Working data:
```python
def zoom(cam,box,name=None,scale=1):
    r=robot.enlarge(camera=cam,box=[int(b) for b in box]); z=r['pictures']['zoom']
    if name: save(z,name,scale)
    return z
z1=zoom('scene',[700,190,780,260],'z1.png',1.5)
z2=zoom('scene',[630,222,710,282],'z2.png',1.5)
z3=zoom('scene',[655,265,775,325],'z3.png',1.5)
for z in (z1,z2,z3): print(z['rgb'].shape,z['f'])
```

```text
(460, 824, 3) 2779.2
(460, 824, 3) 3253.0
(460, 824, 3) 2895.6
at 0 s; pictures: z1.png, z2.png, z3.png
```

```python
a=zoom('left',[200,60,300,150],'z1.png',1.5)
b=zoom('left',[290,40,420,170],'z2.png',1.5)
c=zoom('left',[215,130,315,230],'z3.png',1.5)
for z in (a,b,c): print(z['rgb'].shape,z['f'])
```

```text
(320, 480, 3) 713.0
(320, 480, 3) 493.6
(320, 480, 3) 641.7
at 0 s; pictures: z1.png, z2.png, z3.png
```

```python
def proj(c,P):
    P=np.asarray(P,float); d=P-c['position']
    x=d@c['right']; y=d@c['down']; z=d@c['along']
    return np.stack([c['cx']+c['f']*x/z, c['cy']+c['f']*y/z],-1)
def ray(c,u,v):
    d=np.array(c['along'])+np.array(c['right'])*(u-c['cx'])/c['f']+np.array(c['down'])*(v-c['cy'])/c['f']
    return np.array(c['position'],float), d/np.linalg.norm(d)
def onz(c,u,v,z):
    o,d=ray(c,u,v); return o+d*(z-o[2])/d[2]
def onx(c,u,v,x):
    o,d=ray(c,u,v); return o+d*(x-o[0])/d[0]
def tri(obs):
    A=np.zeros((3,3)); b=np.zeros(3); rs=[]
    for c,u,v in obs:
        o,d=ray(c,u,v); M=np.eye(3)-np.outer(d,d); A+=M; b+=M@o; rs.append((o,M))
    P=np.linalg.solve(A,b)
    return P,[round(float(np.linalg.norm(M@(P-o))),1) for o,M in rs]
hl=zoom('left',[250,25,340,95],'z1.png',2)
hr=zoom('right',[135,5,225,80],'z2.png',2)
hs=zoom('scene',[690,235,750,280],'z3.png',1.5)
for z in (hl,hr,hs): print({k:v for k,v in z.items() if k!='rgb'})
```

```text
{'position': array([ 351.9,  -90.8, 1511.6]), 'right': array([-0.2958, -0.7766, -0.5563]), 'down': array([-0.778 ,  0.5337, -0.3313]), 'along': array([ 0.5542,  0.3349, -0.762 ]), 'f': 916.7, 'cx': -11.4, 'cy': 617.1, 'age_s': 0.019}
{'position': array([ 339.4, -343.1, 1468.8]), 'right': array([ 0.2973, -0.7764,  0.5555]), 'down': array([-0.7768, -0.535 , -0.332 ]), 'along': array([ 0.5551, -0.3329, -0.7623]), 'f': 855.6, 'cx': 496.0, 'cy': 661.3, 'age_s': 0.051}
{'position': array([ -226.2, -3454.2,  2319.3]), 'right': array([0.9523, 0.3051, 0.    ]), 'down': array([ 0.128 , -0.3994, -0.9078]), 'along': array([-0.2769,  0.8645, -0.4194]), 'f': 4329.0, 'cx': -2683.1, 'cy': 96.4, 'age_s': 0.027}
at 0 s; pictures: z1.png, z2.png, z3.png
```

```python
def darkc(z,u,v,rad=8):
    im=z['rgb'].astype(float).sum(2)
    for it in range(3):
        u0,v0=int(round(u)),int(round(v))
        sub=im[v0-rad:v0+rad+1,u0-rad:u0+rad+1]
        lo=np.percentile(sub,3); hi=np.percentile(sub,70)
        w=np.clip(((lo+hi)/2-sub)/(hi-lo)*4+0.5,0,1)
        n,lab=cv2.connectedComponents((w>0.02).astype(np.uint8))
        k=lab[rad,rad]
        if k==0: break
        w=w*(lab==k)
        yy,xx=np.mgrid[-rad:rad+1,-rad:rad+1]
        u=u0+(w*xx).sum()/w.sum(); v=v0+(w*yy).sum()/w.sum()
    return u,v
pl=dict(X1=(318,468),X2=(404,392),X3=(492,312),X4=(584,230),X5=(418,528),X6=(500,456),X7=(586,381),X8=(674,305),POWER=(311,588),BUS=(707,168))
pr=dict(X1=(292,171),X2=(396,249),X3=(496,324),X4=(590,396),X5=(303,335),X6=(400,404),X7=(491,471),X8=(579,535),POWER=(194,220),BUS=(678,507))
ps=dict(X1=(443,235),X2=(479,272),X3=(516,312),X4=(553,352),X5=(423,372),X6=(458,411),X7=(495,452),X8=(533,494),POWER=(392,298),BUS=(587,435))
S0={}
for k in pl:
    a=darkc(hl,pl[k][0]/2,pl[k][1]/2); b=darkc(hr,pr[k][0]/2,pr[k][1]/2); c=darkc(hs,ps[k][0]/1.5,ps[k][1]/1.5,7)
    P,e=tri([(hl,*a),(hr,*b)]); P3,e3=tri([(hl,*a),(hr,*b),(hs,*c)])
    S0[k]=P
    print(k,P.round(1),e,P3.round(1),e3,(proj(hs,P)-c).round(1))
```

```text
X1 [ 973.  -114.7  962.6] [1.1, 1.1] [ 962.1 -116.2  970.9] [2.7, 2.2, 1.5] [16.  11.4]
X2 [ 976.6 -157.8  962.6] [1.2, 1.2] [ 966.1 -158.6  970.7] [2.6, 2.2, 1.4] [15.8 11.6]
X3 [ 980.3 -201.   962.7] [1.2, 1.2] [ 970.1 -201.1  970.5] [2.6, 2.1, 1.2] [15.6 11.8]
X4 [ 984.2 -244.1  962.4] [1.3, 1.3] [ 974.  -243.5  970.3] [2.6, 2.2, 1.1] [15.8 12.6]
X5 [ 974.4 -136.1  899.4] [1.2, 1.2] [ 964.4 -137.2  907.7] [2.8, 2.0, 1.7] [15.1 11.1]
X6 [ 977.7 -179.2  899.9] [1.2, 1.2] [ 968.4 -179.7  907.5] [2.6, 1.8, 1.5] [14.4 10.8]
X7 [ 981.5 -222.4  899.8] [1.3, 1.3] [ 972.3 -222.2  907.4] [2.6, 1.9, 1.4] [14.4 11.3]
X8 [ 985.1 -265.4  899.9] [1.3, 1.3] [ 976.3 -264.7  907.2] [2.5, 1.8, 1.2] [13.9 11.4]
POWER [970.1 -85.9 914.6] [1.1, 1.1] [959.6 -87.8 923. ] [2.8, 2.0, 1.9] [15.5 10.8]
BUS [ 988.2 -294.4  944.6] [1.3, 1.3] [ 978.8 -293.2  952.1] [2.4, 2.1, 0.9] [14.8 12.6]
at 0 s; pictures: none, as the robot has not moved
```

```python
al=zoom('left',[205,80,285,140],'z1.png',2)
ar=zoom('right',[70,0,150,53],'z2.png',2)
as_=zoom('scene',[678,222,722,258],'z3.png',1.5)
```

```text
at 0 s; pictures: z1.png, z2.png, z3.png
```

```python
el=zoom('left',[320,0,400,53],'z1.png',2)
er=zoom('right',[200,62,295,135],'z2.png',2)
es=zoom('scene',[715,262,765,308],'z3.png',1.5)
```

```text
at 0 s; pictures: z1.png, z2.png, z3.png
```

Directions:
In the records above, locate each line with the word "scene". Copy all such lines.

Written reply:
z1=zoom('scene',[700,190,780,260],'z1.png',1.5)
z2=zoom('scene',[630,222,710,282],'z2.png',1.5)
z3=zoom('scene',[655,265,775,325],'z3.png',1.5)
hs=zoom('scene',[690,235,750,280],'z3.png',1.5)
as_=zoom('scene',[678,222,722,258],'z3.png',1.5)
es=zoom('scene',[715,262,765,308],'z3.png',1.5)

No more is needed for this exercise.